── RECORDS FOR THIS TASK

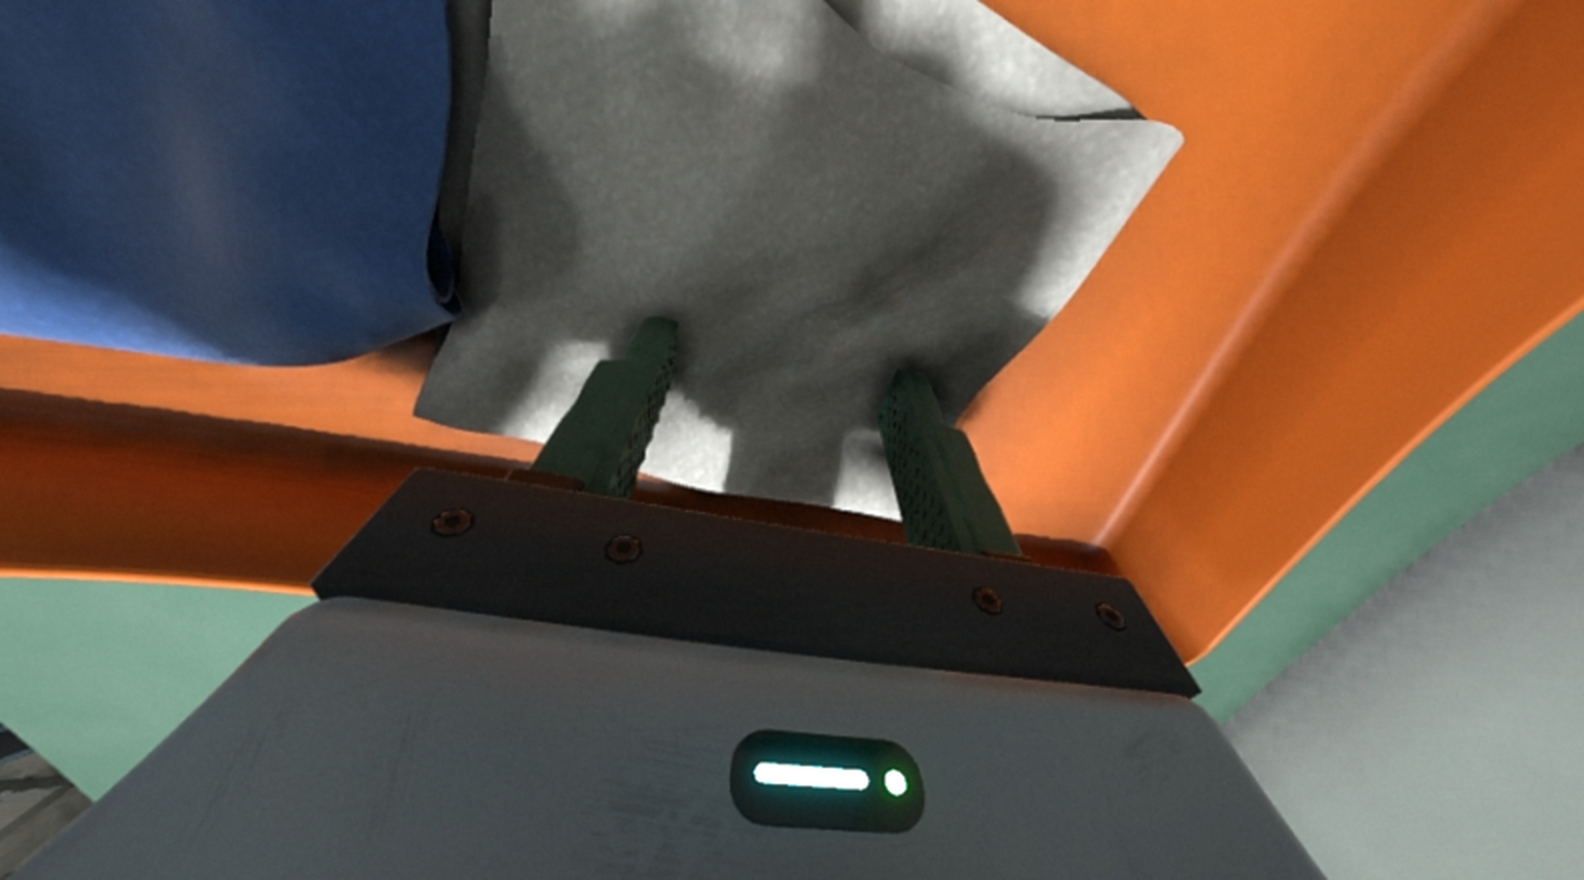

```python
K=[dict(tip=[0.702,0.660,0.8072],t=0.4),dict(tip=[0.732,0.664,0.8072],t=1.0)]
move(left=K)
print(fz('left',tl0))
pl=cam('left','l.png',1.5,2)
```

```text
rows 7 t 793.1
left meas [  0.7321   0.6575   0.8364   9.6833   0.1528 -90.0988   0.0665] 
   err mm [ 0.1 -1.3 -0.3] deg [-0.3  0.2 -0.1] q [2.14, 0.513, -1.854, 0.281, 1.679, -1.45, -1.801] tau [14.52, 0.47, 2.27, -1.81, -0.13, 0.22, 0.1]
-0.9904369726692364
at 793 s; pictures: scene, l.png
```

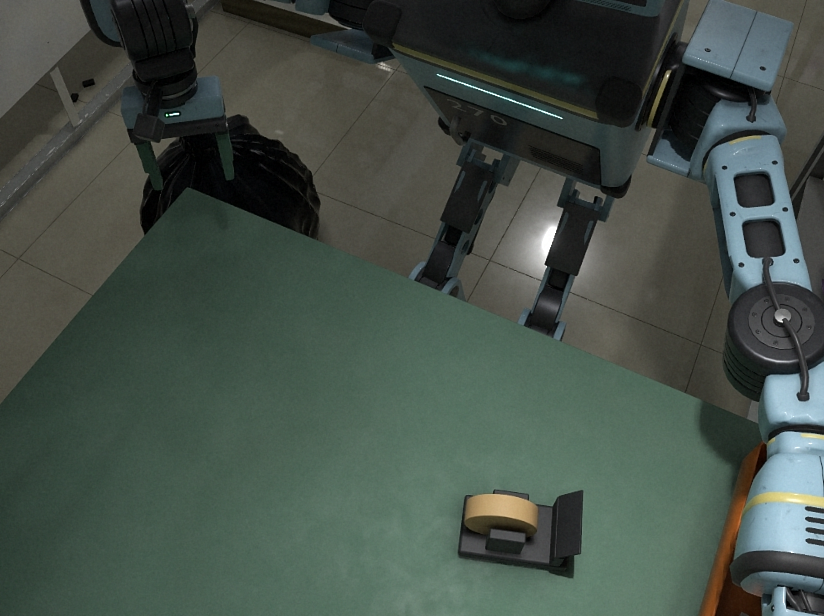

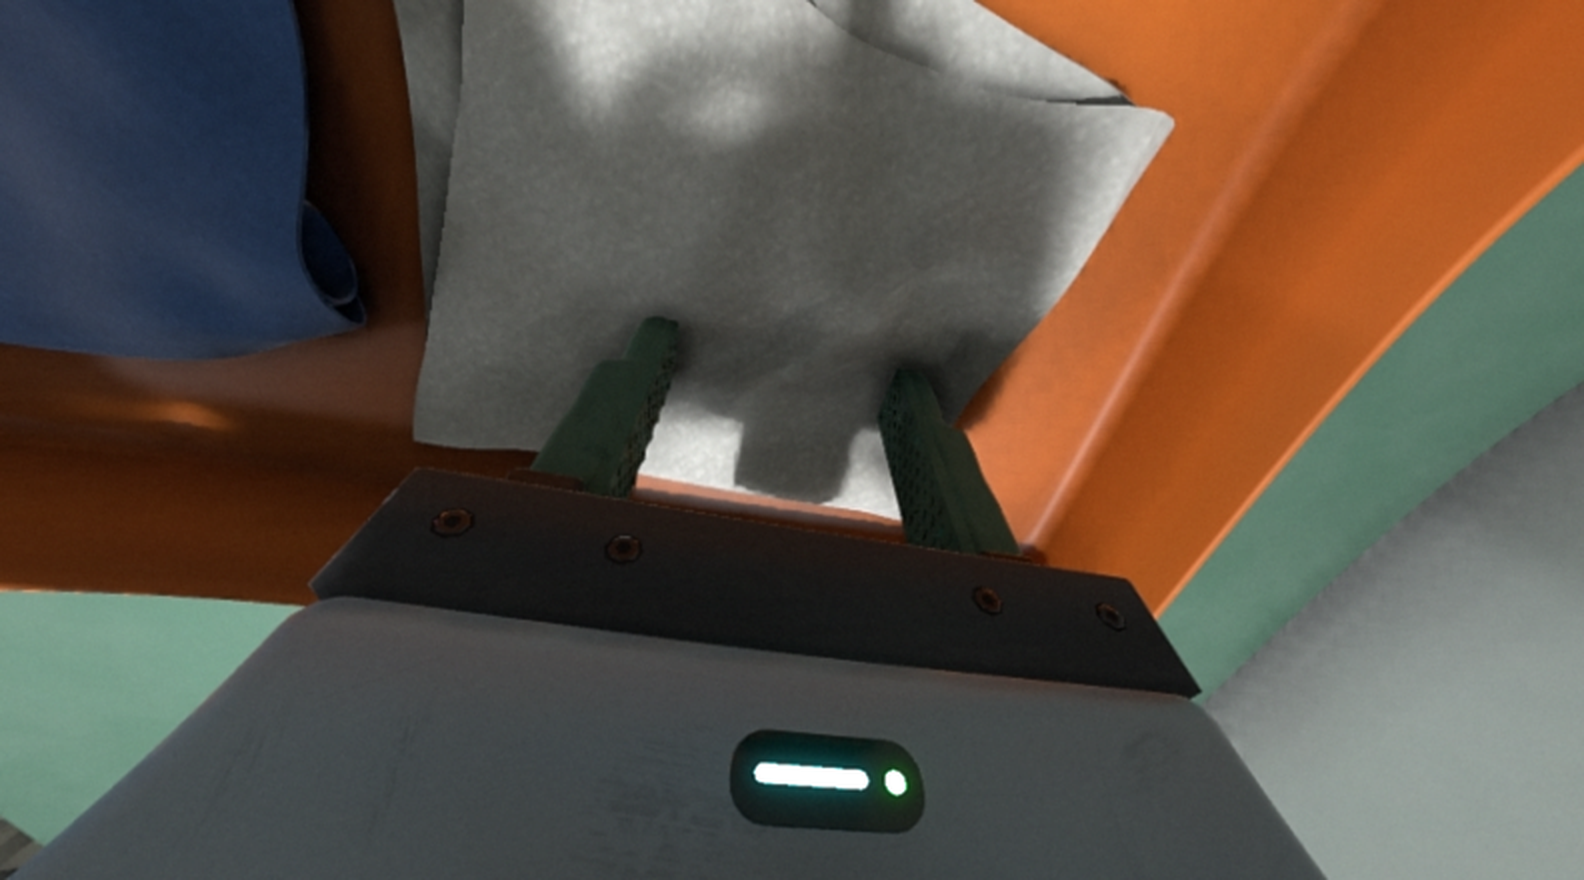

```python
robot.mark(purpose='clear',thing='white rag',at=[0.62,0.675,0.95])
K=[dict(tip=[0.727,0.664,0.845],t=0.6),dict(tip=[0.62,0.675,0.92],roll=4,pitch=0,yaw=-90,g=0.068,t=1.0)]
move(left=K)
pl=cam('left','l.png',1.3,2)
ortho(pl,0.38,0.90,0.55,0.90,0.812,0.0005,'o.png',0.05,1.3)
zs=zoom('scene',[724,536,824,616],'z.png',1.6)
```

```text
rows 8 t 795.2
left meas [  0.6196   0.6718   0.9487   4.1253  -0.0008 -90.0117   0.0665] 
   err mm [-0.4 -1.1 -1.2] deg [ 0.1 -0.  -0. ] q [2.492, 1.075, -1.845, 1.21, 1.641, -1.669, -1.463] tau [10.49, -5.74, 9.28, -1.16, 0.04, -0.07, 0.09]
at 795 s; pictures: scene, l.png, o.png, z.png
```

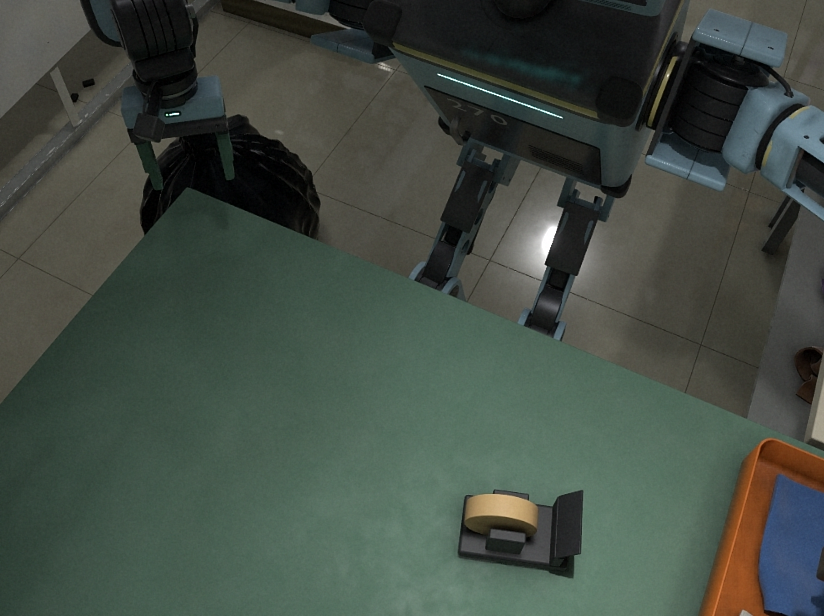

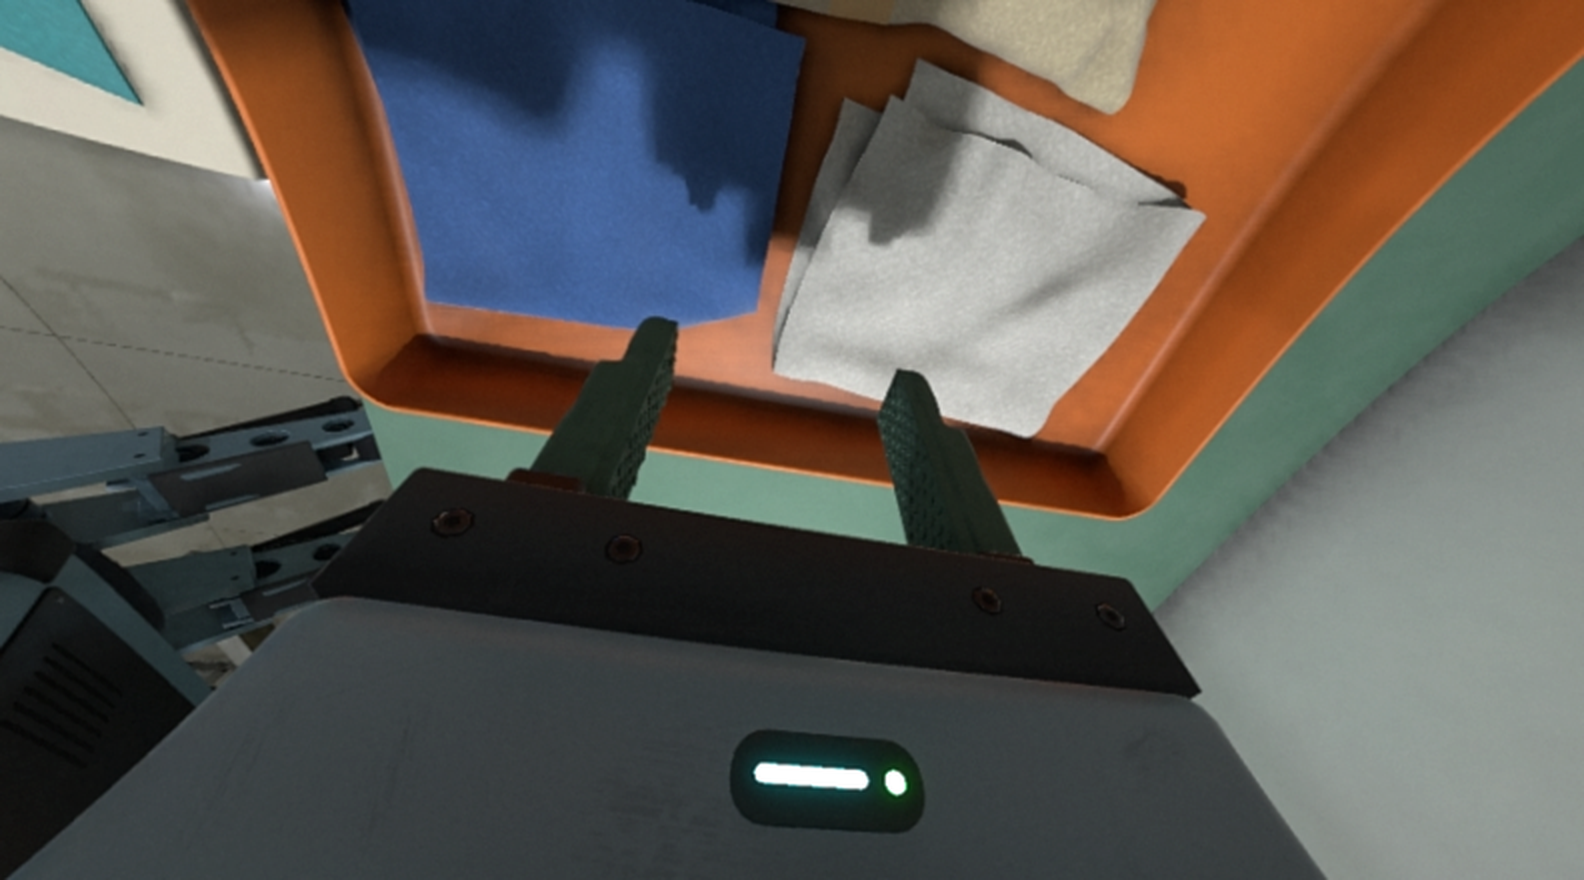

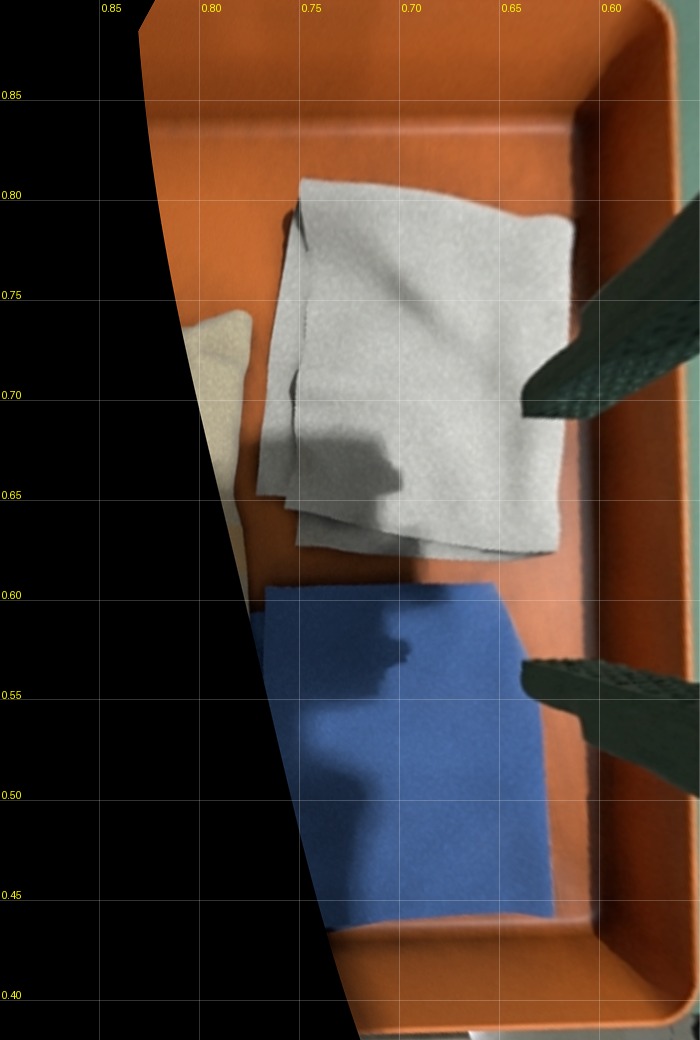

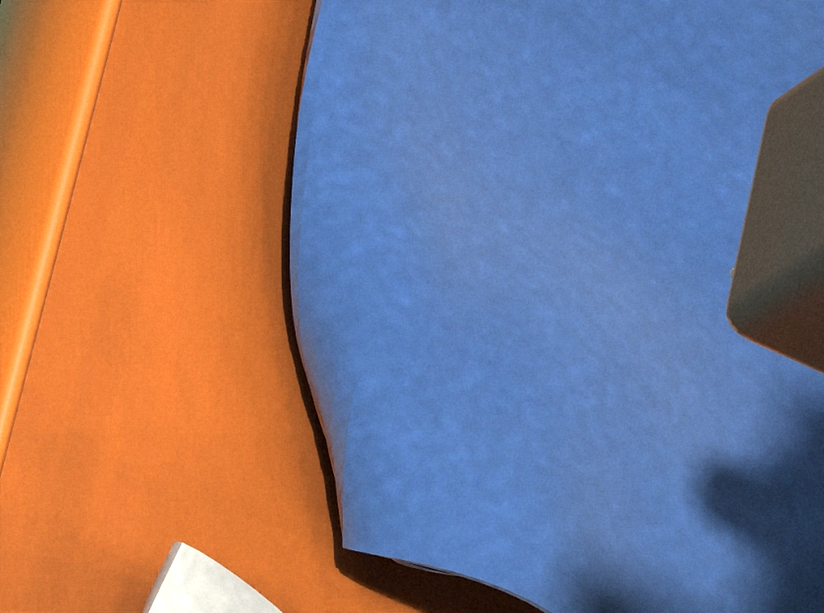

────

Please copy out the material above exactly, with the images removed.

```python
K=[dict(tip=[0.702,0.660,0.8072],t=0.4),dict(tip=[0.732,0.664,0.8072],t=1.0)]
move(left=K)
print(fz('left',tl0))
pl=cam('left','l.png',1.5,2)
```

```text
rows 7 t 793.1
left meas [  0.7321   0.6575   0.8364   9.6833   0.1528 -90.0988   0.0665] 
   err mm [ 0.1 -1.3 -0.3] deg [-0.3  0.2 -0.1] q [2.14, 0.513, -1.854, 0.281, 1.679, -1.45, -1.801] tau [14.52, 0.47, 2.27, -1.81, -0.13, 0.22, 0.1]
-0.9904369726692364
at 793 s; pictures: scene, l.png
```



```python
robot.mark(purpose='clear',thing='white rag',at=[0.62,0.675,0.95])
K=[dict(tip=[0.727,0.664,0.845],t=0.6),dict(tip=[0.62,0.675,0.92],roll=4,pitch=0,yaw=-90,g=0.068,t=1.0)]
move(left=K)
pl=cam('left','l.png',1.3,2)
ortho(pl,0.38,0.90,0.55,0.90,0.812,0.0005,'o.png',0.05,1.3)
zs=zoom('scene',[724,536,824,616],'z.png',1.6)
```

```text
rows 8 t 795.2
left meas [  0.6196   0.6718   0.9487   4.1253  -0.0008 -90.0117   0.0665] 
   err mm [-0.4 -1.1 -1.2] deg [ 0.1 -0.  -0. ] q [2.492, 1.075, -1.845, 1.21, 1.641, -1.669, -1.463] tau [10.49, -5.74, 9.28, -1.16, 0.04, -0.07, 0.09]
at 795 s; pictures: scene, l.png, o.png, z.png
```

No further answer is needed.